During the First World War he spent brief periods as a conscript in the Russian army and at forced labor during the German occupation of Poland in 1915. Ignited, like so many of his contemporaries, by the promise of the Russian Revolution, Singer emigrated in 1917 to the Russian city of Kiev. He worked as a proofreader on a small Jewish newspaper, published short stories in the Kiev daily Naie Zeit, and completed a story, "Pearls, " and two dramas, Three and Earth Woes, which dealt with wars and pogroms.
Three years in Russia, however, brought Singer his second major rejection of belief. Disillusioned with the Bolshevik experiment, he returned in 1921 to Warsaw. Singer now entered vigorously into the literary movements of Warsaw, at a time when Poland was the world center of Yiddish culture.
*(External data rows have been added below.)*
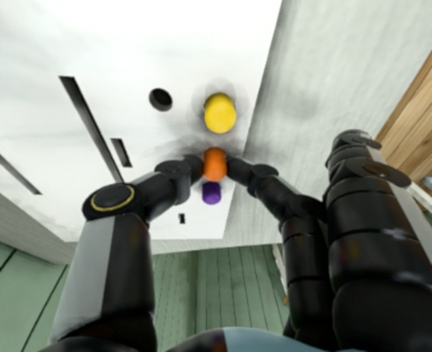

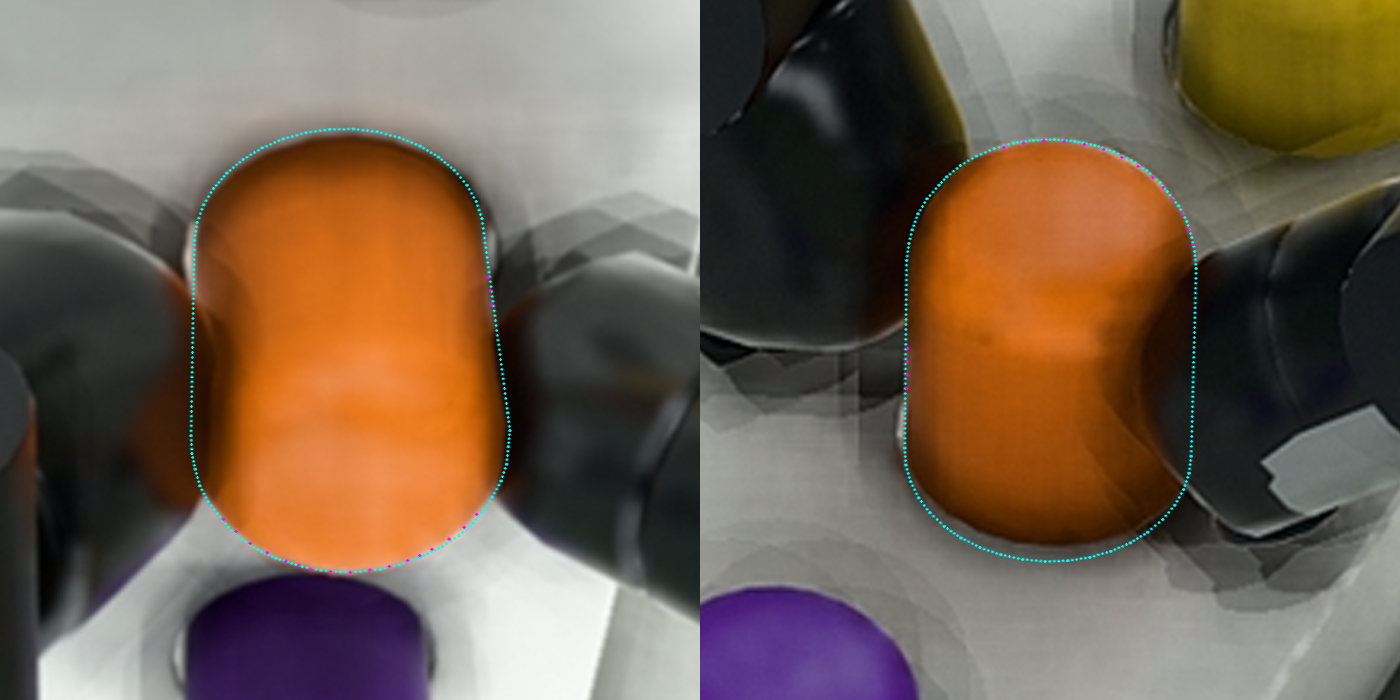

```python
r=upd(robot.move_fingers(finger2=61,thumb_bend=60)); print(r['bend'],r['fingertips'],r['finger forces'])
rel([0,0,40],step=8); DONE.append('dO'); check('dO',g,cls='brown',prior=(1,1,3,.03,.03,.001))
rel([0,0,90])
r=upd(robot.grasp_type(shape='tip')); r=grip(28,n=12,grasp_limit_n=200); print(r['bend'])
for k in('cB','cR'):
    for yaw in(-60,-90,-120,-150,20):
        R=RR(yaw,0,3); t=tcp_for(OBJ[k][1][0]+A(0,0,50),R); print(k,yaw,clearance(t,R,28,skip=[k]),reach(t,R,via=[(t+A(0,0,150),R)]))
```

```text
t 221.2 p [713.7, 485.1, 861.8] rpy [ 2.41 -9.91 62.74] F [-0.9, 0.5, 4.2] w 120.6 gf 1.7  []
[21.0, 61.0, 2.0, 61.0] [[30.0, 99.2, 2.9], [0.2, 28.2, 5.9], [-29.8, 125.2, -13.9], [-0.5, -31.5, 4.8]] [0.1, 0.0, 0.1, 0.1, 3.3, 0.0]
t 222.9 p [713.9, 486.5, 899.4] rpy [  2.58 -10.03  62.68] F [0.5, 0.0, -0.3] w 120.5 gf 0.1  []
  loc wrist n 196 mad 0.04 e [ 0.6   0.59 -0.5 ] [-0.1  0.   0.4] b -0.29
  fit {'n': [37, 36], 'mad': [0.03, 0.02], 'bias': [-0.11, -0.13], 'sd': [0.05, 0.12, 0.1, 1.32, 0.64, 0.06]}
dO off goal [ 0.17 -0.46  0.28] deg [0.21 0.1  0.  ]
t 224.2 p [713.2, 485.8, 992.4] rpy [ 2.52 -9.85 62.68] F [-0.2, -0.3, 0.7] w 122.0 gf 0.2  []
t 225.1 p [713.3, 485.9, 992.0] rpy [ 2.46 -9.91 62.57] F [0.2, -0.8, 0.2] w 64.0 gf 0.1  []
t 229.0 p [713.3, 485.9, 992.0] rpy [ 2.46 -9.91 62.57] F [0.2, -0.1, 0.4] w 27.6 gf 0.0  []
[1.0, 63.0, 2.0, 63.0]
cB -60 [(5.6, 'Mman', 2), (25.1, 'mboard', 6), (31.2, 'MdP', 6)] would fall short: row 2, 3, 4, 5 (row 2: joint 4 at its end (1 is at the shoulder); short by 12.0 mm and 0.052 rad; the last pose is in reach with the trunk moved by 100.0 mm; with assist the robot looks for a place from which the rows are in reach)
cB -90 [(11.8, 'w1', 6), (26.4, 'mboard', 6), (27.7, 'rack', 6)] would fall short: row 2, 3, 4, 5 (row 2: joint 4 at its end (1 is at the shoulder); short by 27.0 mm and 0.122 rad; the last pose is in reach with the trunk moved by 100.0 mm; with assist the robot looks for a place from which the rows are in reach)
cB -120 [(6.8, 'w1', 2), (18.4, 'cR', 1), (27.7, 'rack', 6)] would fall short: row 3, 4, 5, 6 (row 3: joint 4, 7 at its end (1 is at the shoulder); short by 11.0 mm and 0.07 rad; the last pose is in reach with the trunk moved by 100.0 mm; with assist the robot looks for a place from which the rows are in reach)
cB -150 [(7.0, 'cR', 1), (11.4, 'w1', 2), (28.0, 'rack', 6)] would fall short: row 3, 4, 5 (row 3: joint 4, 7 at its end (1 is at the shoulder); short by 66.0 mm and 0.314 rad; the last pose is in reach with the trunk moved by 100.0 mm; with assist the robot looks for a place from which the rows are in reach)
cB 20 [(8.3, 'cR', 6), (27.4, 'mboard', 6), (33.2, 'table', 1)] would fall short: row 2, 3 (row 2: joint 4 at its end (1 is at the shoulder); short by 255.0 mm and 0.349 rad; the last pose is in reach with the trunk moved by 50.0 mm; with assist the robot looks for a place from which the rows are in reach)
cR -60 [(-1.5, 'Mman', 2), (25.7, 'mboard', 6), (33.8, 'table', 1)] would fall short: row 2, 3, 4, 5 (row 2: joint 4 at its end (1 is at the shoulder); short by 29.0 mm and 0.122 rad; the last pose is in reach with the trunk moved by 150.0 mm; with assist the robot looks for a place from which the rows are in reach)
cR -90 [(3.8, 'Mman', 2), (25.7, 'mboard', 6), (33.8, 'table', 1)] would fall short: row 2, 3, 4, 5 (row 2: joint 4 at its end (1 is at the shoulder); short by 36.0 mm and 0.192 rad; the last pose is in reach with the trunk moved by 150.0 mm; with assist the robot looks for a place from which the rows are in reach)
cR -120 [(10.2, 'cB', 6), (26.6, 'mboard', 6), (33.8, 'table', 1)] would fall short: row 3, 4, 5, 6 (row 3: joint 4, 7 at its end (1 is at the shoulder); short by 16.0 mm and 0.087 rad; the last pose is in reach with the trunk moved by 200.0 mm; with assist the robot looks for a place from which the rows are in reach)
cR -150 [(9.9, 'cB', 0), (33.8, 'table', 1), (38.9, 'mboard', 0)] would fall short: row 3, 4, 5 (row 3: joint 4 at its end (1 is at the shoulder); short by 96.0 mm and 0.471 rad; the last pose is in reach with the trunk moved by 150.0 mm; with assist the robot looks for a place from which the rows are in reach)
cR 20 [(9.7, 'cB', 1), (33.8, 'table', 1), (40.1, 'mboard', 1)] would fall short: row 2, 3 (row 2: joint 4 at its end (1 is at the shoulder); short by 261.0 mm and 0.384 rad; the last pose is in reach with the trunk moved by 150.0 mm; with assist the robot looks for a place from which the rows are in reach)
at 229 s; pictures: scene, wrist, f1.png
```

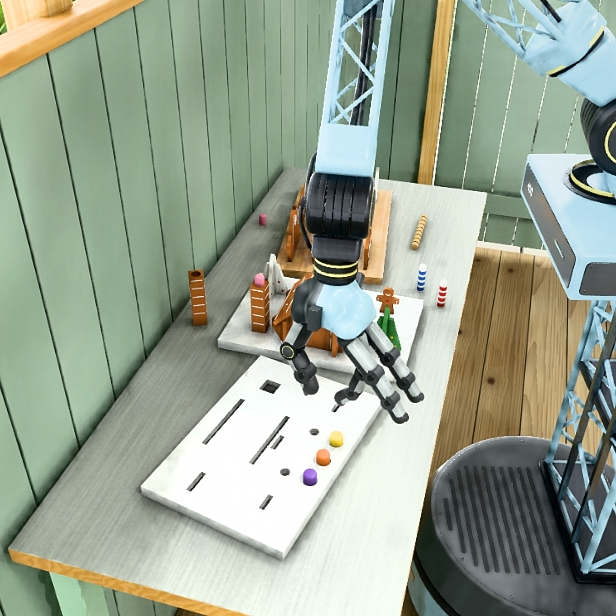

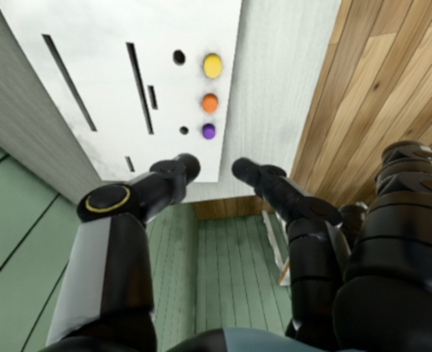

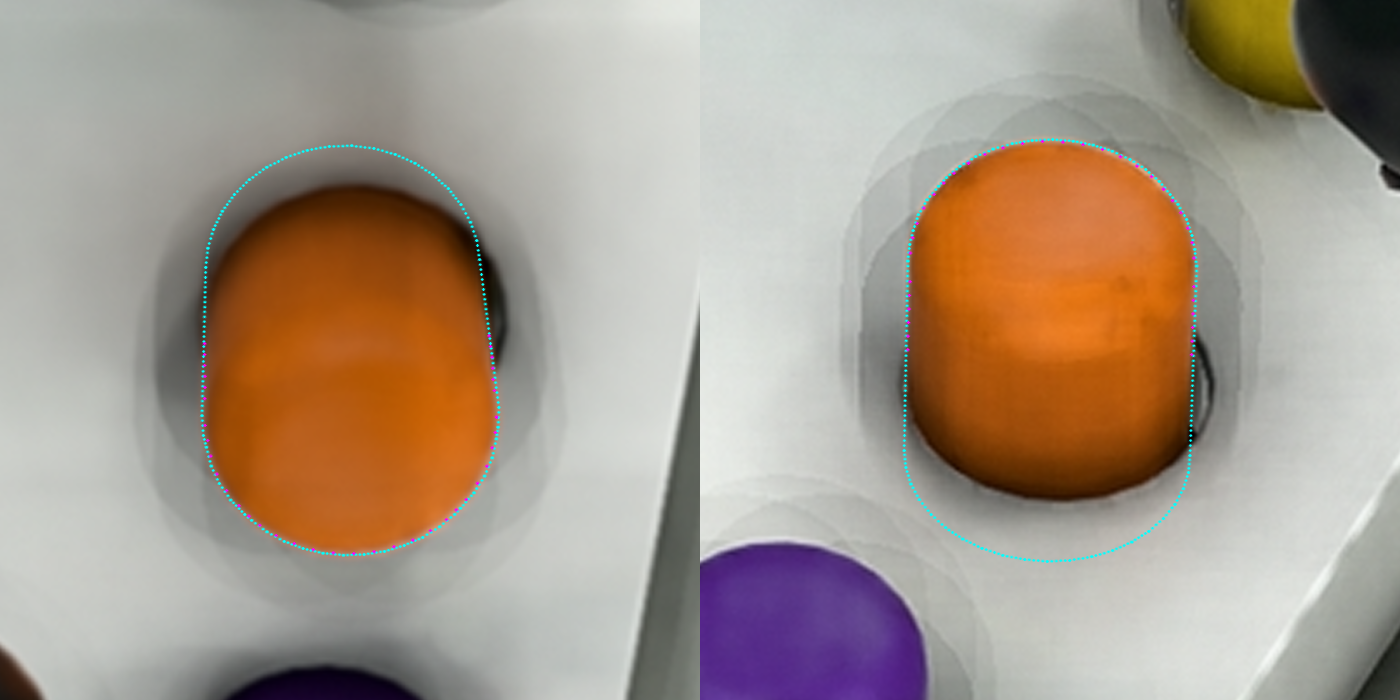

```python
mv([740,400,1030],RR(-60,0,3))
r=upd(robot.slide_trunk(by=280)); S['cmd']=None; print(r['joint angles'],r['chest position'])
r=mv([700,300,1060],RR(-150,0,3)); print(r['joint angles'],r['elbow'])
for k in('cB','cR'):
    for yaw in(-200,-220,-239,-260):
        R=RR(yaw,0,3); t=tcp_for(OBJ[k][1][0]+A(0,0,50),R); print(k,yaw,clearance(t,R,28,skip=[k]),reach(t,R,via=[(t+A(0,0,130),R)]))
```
He was an editor of the Literarishe Bletter, and served as a correspondent for two major Warsaw Yiddish dailies. His story "Pearls, " first published in Warsaw in 1921, attracted the attention of Abraham Cahan, editor of the Jewish Daily Forward in New York City, who in 1923 invited Singer to become a regular contributor. Renewed contact with the Soviet Union in 1926, as a special correspondent of the Daily Forward, led to his book Nai Russland (1928). His disillusionment was given artistic expression in his novel Steel and Iron (1927) and in Savinkov (1932).
Singer for a time gave up writing. In 1931, however, with the encouragement of Abraham Cahan, he began Yoshe Kalb, a realistic novel about a mystic. Yoshe Kalb, after appearing serially in the Daily Forward, was published in Yiddish and English (as The Sinner) in 1933.
Singer died of a heart attack in New York City in 1944, at the age of fifty.
Singer was basically a disillusioned man unable to resign himself to accepting human limitations. He could find redemption neither for himself nor for his characters. He asked questions, but discarded the answers; he fought for sustaining values, yet denied them.
Connections
In 1918 he married Genia Kupfershtock, a native of Poland. His sons, Jacob and Joseph, were born in Warsaw.